Девка послушалась, поймала таких, чтобы не скучно, даже троечку, один лучше другого. Ох и корил себя тогда папка за слова свои – не скучно было всем. Норовистые, бессемейные, волком в лес смотрящие её мужики узды не признавали. Девка от них стала бабой, походя рожала сыновей, а потом отпускала мужика на волю, потому как опять же «скучно», и ловила другого, но тоже норовистого, и снова от него сыновей рожала. Дед обилию внуков поначалу радовался, ему только дочери и даны были, сыновей не было у него, но осознав бесконечность процесса, пригорюнился: кормить-то чем? Они ж все на его шее, а пацаны едят ого-го! Пошёл к жене советоваться.
– Что, мать, делать будем? Наша-то разошлась не на шутку. Эдак футбольная команда скоро у нас образуется.

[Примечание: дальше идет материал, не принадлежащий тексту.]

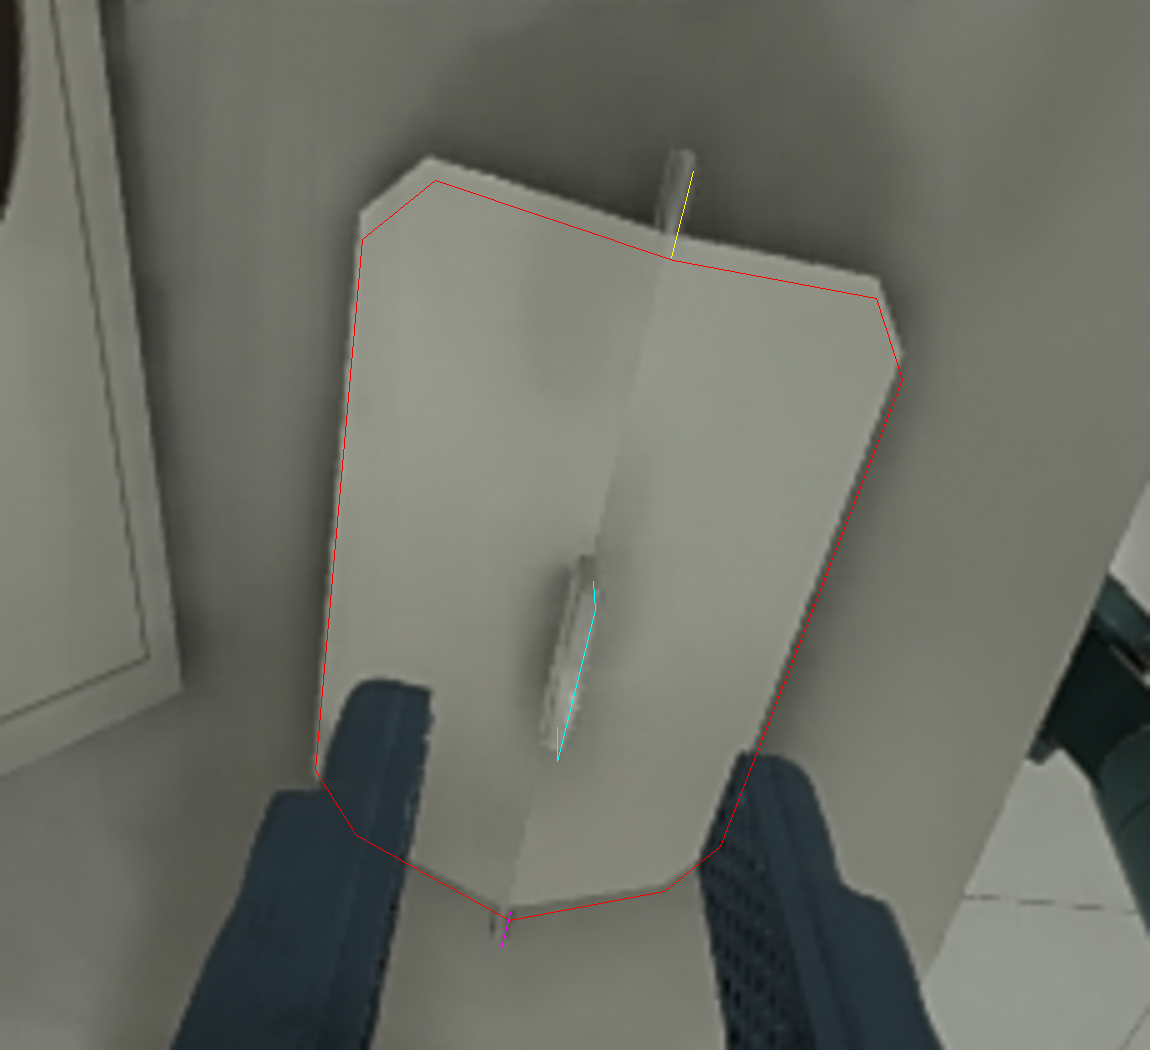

– Чем ты, дурак, думал, когда советы ей давал? Разве не видишь, девка твоя – ловец. Сызмальства ловит всё, что ни попадётся, вот и надо было её в ловцы пристраивать, а не в жёны. Теперь вот выкармливай большеротиков как знаешь.
– Ой, и правда. Ловец. Как я сразу-то не догадался! Что ж ты, глупая баба, мне не сказала?
– А ты меня много спрашивал? Я с тобой потому столько лет прожила, что без спроса рта не открываю. Я ж не ловец, я ж мужняя жена. Разницу разумеешь? Спросил теперь – ответила, а дальше поступай как знаешь, а я пойду кашу варить.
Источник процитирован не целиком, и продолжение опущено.